Alli is an expressive and completely fearless footballer. His rise from League One to the Premier League to the England national team has been facilitated by ability, of course, but also by an unusual lack of inhibition. Presented with a similar climb, most players would struggle and fight for breath in the thinning air, but Alli is not like that.

An intoxicating cocktail of conviction and talent, coated with healthy arrogance, he performs as if oblivious to consequence. He did at the Emirates, right at the beginning of his Tottenham career, when he danced in the storm of a north London derby. He did it again at Selhurst Park, with his moment of balletic brilliance among the flying studs and elbows. And, once more, on his first start for England, he did it by thundering a long-ranger past Hugo Lloris at Wembley.

Instinct takes over

Force him to think too much about what he does on the pitch and you might blunt the precious expression with which he plays

Those were all moments animated by exuberance. He is not a percentage player who calculates risk and reward; rather, he is impulsive, emboldened by self-belief and refreshingly oblivious to what could go wrong. As he gets older and his game becomes more refined, perhaps he will become calmer and more cerebral. For now, though, his greatness is derived from his natural traits: he doesn't think, he just does – his influence on games is a reflexive combination of style, imagination and, occasionally, foolishness.

It's been repeated so often as to become a meaningless platitude, but it really would be counter-productive to attempt to interfere with that balance. Dilute that pulsing anger and you risk diluting the quality. Force him to think too much about what he does on the pitch and you might blunt the precious expression with which he plays.
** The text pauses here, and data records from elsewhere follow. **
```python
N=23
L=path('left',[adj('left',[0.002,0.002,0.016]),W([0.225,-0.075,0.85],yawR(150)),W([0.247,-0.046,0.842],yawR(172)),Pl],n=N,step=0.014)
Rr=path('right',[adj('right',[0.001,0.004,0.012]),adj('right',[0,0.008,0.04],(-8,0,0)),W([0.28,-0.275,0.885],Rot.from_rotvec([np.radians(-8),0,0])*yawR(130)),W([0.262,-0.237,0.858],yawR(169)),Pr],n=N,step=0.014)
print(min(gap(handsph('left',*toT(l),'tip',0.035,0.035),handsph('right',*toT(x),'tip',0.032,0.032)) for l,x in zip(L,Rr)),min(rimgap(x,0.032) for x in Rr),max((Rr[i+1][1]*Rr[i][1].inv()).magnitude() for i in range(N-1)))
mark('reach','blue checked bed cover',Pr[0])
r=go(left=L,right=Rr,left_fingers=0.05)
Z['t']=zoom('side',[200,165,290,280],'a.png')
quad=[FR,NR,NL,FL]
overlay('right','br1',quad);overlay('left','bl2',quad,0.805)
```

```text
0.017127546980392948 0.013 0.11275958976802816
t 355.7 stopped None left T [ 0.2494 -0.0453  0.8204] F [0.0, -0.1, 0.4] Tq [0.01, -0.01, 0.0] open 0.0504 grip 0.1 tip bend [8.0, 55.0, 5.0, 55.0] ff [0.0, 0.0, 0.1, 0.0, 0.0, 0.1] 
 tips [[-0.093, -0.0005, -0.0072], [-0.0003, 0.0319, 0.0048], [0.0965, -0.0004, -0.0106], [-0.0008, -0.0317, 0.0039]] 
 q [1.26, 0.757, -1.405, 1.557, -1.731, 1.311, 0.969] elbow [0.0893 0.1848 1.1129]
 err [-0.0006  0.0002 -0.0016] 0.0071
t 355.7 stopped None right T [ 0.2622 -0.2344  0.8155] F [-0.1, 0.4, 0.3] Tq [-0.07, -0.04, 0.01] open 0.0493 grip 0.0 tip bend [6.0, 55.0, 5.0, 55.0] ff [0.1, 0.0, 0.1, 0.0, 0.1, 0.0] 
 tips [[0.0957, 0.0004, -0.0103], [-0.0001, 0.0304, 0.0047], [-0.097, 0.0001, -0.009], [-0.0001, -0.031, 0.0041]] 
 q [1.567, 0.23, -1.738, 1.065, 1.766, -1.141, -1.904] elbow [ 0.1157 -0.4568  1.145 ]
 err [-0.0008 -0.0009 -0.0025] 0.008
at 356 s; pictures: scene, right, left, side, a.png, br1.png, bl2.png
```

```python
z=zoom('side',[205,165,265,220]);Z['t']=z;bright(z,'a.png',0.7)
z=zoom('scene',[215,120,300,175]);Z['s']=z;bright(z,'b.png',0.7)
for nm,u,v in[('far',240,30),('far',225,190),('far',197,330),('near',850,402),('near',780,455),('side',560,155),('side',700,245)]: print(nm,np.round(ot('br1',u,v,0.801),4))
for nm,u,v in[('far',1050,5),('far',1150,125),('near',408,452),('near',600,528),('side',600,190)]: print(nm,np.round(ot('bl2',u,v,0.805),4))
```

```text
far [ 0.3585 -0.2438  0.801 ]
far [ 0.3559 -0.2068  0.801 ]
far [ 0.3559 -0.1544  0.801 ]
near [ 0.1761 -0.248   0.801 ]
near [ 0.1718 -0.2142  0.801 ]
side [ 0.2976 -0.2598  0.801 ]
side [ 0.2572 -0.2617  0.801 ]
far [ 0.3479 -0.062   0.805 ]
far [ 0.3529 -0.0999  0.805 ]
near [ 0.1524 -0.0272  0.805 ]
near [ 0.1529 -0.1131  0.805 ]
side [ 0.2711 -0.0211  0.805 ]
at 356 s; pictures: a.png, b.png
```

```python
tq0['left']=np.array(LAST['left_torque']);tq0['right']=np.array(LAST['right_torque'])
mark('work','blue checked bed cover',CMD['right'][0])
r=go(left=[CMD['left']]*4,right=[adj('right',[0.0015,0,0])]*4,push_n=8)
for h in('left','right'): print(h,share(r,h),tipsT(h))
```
Ability isn’t always inextricably bound to menace, but the two meet more often than assumed. In football specifically, many of the game's greats have possessed an irregular quality which, either on the pitch or off it, has made them behave erratically.

A genius's flaw

Alli's sharp edges could be a permanent part of his make-up and, when needled by 2025's version of Claudio Yacob, he may still respond in exactly the same way

Special talent is often flecked with imperfection and that manifests itself in all sorts of different ways. From Zinedine Zidane to Brian Clough, Eric Cantona to Garrincha, the sport's history is littered with examples. Sometimes, in those mentioned and beyond, darkness was the consequence of superiority being challenged; other times it was just a personality feature.

When Zidane floored Marco Materrazzi in the 2006 World Cup Final, was it just because of what the Italian had said or, at least partly, because Zidane felt compelled to headbutt him from his stage? It was his final, his curtain call, and Materazzi was interfering with his glorious exit.

Zidane headbutt

Zidane's infamous headbutt on Materazzi

Alli doesn't belong in this conversation yet. For all his talent, he's yet to achieve anything tangible. In 10 years' time, perhaps we'll look back on this stage of his career and see his petulance as nothing more than a Beckham-like stage which he eventually grew out of – possibly after a similarly chastening experience.

Alternatively, though, Alli's sharp edges could be a permanent part of his make-up and, when needled by 2025's version of Claudio Yacob, he may still respond in exactly the same way. There's no way of knowing. Ex-professionals can counsel him through the press and the media can write articles voicing concern, but it's something that's ultimately resistant to intervention; it will either be cured by the passing of time or it won't.

Dull one, lose the other?

That may be a difficult realisation for England to bear – it's not really in the national psyche to take a hands-off approach with burgeoning talent – but this is a situation that calls for a laissez-faire response: let Dele Alli be Dele Alli, for better or for worse. All players are a balance between good and bad, the positive and negative, and the 20-year-old's ability should afford him some latitude.

None of which disguises that this is a player sailing dangerously close to the rocks and who seems headed for some kind of peril. At some point, a reaction or retaliation will cost Alli and it will heavily disadvantage his country or his club (most likely the former, given the stricter standards of international referees) but that has to be accepted for what it is.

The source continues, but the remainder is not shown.